Une communauté de managers pour faire circuler les relevés

Une communauté de managers donne aux encadrants un endroit où comparer ce qu’ils observent. Les arbitrages hors procédure y deviennent un sujet partagé plutôt qu’une difficulté individuelle, et les signaux remontent sans passer par la ligne hiérarchique directe.

Cette circulation entre pairs produit aussi la matière que votre direction cherchait dans l’enquête, avec un délai de quelques semaines au lieu d’une année.

Votre score d’engagement ne bouge plus ?

Cherchez la cause hors du questionnaire. Commencez par un diagnostic de maturité managériale pour savoir si vos encadrants disposent de la marge que vos plans d’action leur supposent.

Ce que votre enquête d’engagement vous laisse à décider

Les trois indicateurs proposés par la Harvard Business Review tiennent en France, à condition de vérifier d’abord l’autonomie réelle, le temps disponible et l’accès aux données de vos équipes. Sans cette vérification, ils mesurent vos obstacles.

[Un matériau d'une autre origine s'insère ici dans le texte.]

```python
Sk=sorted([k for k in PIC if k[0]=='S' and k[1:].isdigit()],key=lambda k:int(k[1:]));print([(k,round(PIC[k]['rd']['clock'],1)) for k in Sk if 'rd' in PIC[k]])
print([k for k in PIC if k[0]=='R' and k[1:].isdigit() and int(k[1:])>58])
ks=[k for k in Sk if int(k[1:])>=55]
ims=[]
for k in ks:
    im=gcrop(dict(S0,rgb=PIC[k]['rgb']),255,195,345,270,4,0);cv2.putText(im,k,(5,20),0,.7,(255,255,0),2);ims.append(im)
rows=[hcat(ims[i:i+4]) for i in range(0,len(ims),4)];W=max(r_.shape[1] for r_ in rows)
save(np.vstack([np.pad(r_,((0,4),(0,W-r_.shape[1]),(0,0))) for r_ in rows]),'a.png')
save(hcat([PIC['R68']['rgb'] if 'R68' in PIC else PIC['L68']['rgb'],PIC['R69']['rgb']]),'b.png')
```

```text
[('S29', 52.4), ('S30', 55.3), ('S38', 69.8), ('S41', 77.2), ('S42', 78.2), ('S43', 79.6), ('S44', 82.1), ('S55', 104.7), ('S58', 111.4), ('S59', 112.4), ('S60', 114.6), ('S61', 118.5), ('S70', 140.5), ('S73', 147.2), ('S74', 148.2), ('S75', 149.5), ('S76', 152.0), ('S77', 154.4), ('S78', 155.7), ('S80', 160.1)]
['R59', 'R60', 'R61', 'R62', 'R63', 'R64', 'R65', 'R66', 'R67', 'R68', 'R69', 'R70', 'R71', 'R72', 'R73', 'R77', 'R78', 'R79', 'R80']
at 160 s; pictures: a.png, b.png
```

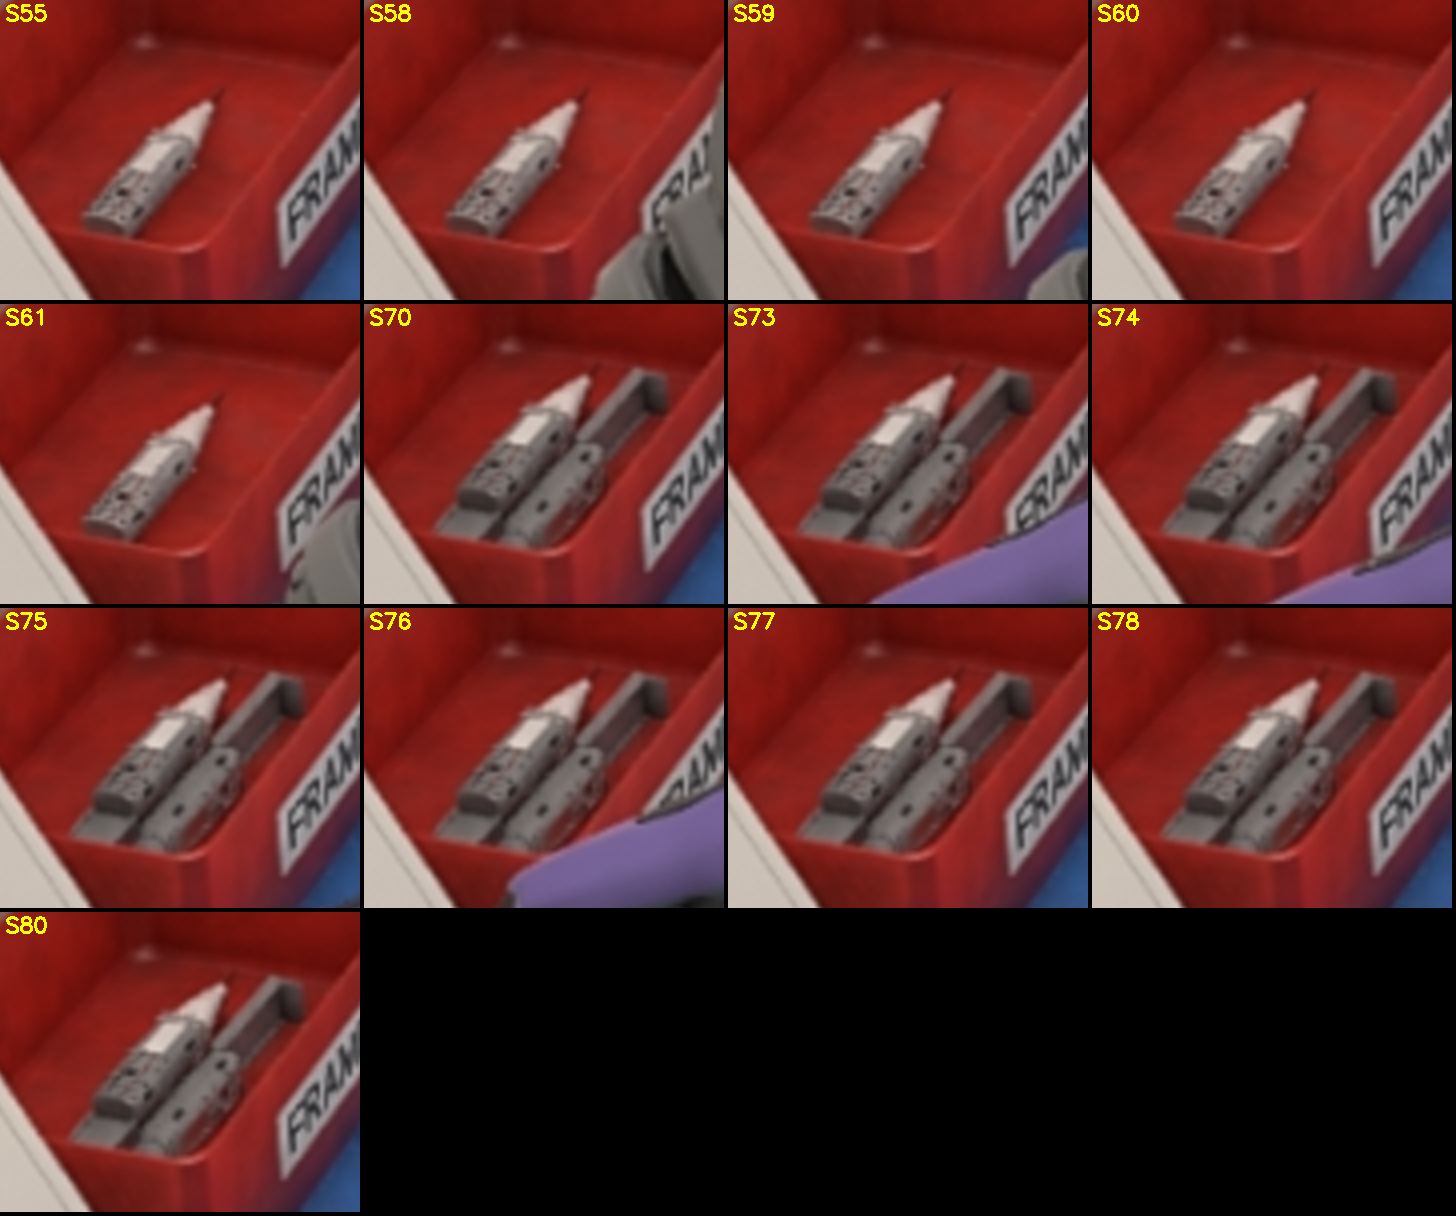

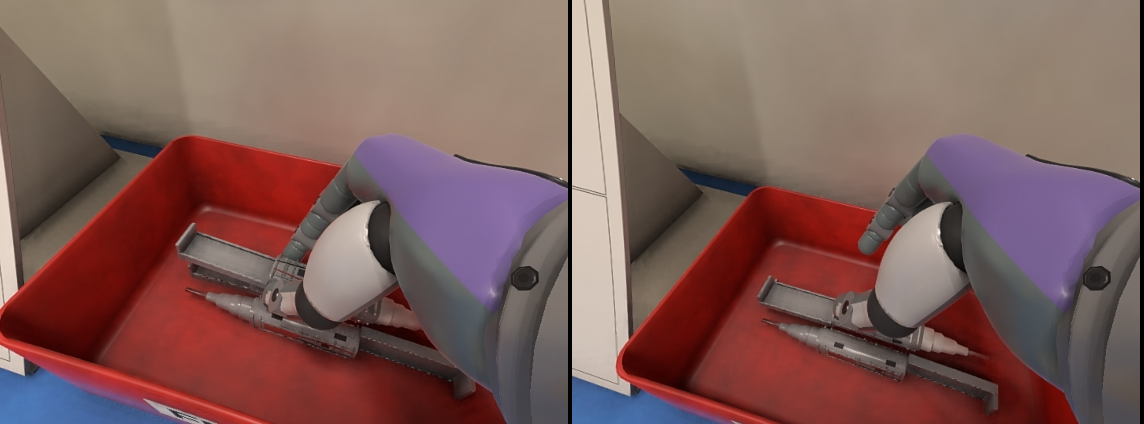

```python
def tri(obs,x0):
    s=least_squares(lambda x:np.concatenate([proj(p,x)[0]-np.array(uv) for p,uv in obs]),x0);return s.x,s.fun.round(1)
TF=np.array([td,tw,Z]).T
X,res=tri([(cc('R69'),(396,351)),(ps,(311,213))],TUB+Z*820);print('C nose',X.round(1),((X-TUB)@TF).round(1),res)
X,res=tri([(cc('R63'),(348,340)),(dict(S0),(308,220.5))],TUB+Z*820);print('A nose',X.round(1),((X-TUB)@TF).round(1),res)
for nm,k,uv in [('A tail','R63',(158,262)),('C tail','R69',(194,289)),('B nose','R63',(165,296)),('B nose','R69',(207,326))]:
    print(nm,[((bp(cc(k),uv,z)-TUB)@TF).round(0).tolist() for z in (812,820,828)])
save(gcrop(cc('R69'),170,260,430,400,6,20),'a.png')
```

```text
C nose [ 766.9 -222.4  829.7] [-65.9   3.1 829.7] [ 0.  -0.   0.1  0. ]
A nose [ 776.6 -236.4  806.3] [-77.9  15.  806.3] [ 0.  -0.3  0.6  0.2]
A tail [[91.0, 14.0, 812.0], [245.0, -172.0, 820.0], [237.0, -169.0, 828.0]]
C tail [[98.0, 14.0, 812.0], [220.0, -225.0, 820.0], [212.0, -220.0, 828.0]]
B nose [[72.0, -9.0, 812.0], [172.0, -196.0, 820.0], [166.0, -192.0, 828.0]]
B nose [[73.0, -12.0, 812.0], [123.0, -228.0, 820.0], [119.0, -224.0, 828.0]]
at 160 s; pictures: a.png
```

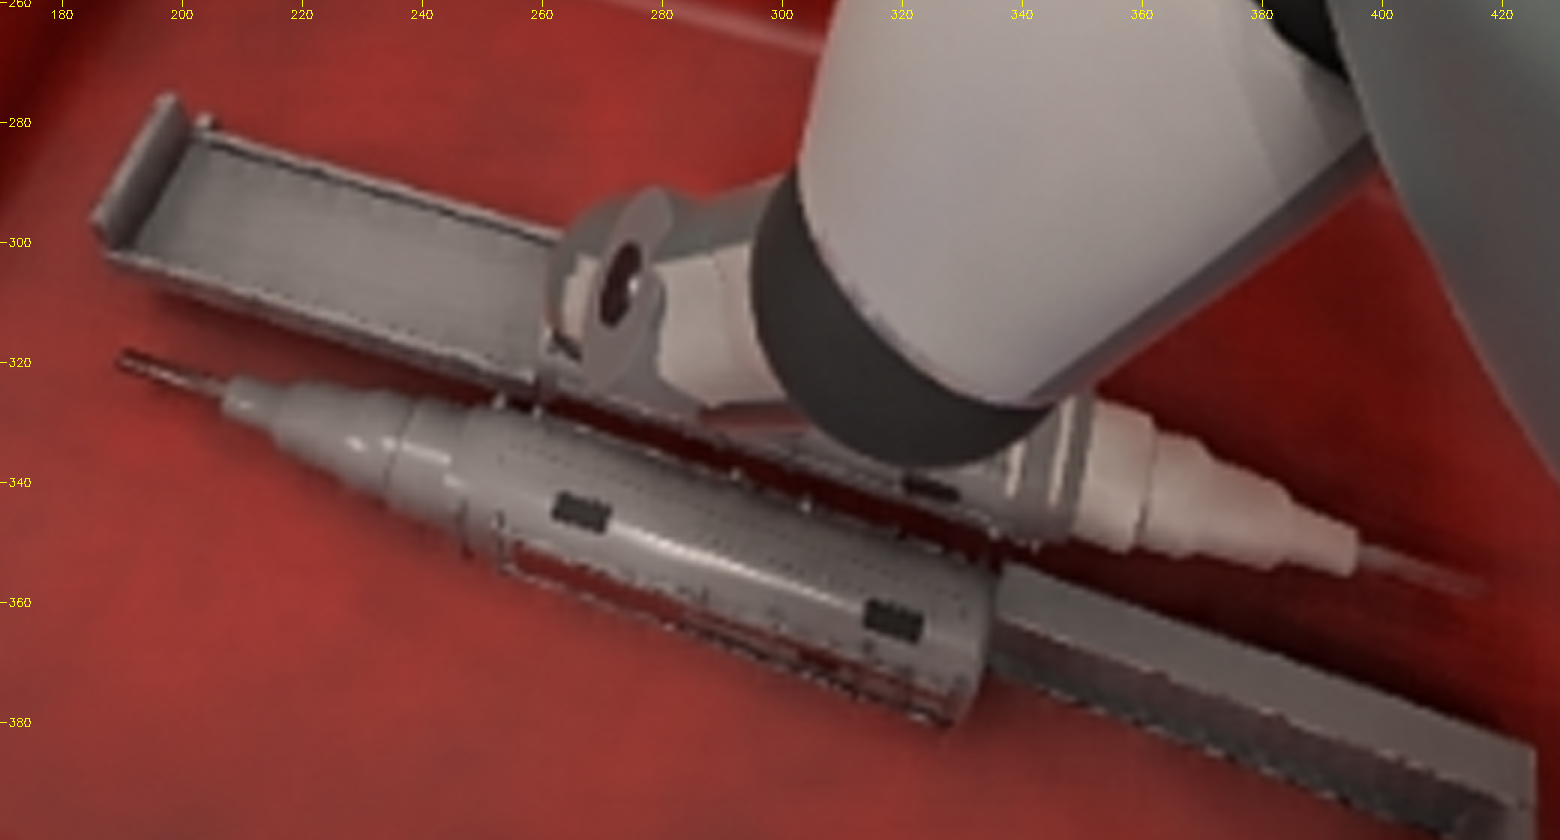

Le quatrième indicateur, le comptage des arbitrages rendus hors procédure, appartient à votre contexte. Il fait apparaître la moitié non cadre de votre encadrement, celle que les segmentations par statut laissent invisible.

La décision qui vous revient porte sur le temps que vous acceptez d’y consacrer. Une enquête d’engagement se paie en euros et une mesure continue se paie en heures d’encadrement, et seule la seconde vous dit pourquoi le score ne bouge pas.

Questions fréquentes sur les enquêtes d’engagement

Faut-il supprimer l’enquête d’engagement annuelle ?

Non. Elle reste le seul instrument qui compare une année à la précédente sur une base identique. Sa limite tient à son usage isolé : elle indique où regarder et ne dit jamais quoi corriger, ce qui demande une mesure continue en complément.

Quels indicateurs ajouter à une enquête d’engagement classique ?

Quatre. La Harvard Business Review en propose trois, la réussite définie par chaque équipe, les idées nouvelles et les tendances observées. Nous en ajoutons un quatrième pour le contexte français, le nombre d’arbitrages rendus par un encadrant hors de toute procédure prévue.

Pourquoi le score d’engagement ne bouge-t-il pas malgré les plans d’action ?

Parce que les plans se construisent sur les items les plus bas, qui mesurent une perception et non une cause. Une reconnaissance jugée faible vient souvent d’un circuit de validation qui retire au manager la décision qu’il annonce.

Combien coûte une mesure continue de l’engagement ?

Elle ne coûte pas d’honoraires et consomme du temps d’encadrement. Budgétez ce temps en heures et par encadrant dès le lancement, sans quoi le relevé s’arrête au bout de deux trimestres. Votre enquête d’engagement annuelle reste alors seule, avec la limite qui la caractérise.